Bridget Jones' Diary, Helen Fielding
While this isn't Helen Fielding's diary or a work of nonfiction, we've added Bridget Jones' Diary to the list for a bit of reprieve. The Guardian named it one of the top 10 books to define the 20th century and this is no overstatement. The book, which mirrors Pride and Prejudice and was turned into a truly iconic film series, heralded a new genre of writing, even if it happened to be the much-maligned 'chick lit'. We return to the series a lot.
The Vanity Fair Diaries, Tina Brown
Ever wanted to sit in the brain of an editor? Introducing The Vanity Fair Diaries. Back when magazines meant big money in the 80s, Tina Brown crossed the Atlantic to steer the drowning ship at Vanity Fair. She shares her diaries from this period; giving us a candid look into Reagan-era New York City. Names like André Leon Talley, Anna Wintour, Annie Leibovitz, Nora Ephron and Joan Didion step into the picture, all while the AIDS crisis reaches boiling point in the background. Stay to find out about that pregnant Demi Moore cover and more business lunches at the Ritz-Carlton than you can stomach.

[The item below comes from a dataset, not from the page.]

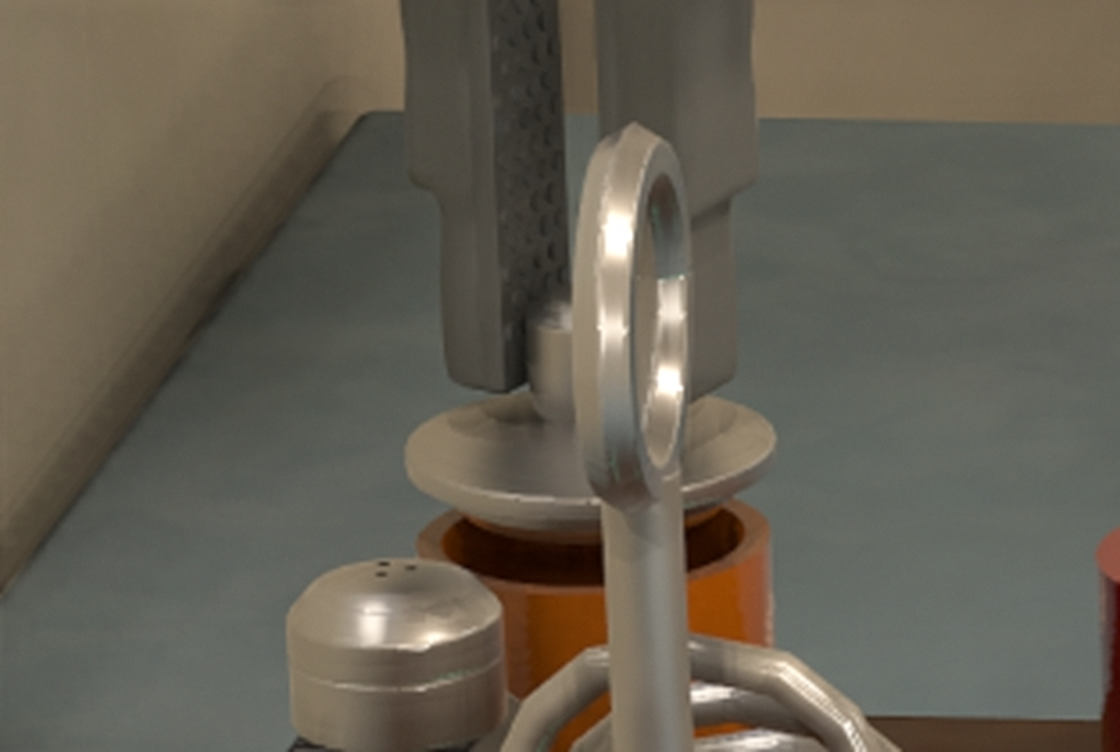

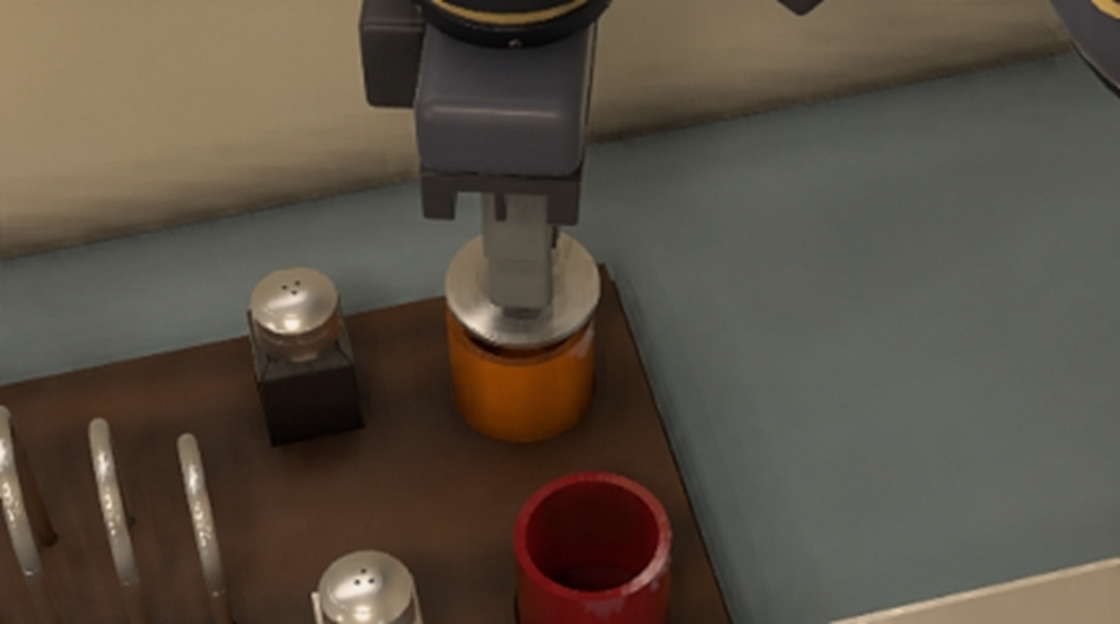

Patricia Highsmith: Her Diaries and Notebooks 1941-1995 by Patricia Highsmith
Patricia Highsmith, who famously holed up in her Switzerland home and kept to herself, left Anna von Planta an Easter egg in her closet following her death. It was over 8000 pages of memoir, something the author of The Talented Mr. Ripley and The Price of Salt had denied her devoted editor while still alive. This book is the product of years of whittling down those pages, which takes the reader from Highsmith's junior year at Barnard to her dizzying social life spent in 1940s Greenwich Village. For readers who have always found Highsmith to be more mysterious than the opaque figures of her books.
A Prayer Journal, Flannery O'Connor
Written over the course of a year while studying at the famed Iowa Writers' Workshop, A Prayer Journal makes plain the inextricable link between writing, art and faith for O'Connor. Aged 21 and far away from her home in Georgia, each entry is addressed to God and tracks a young writer's yearning and ambition.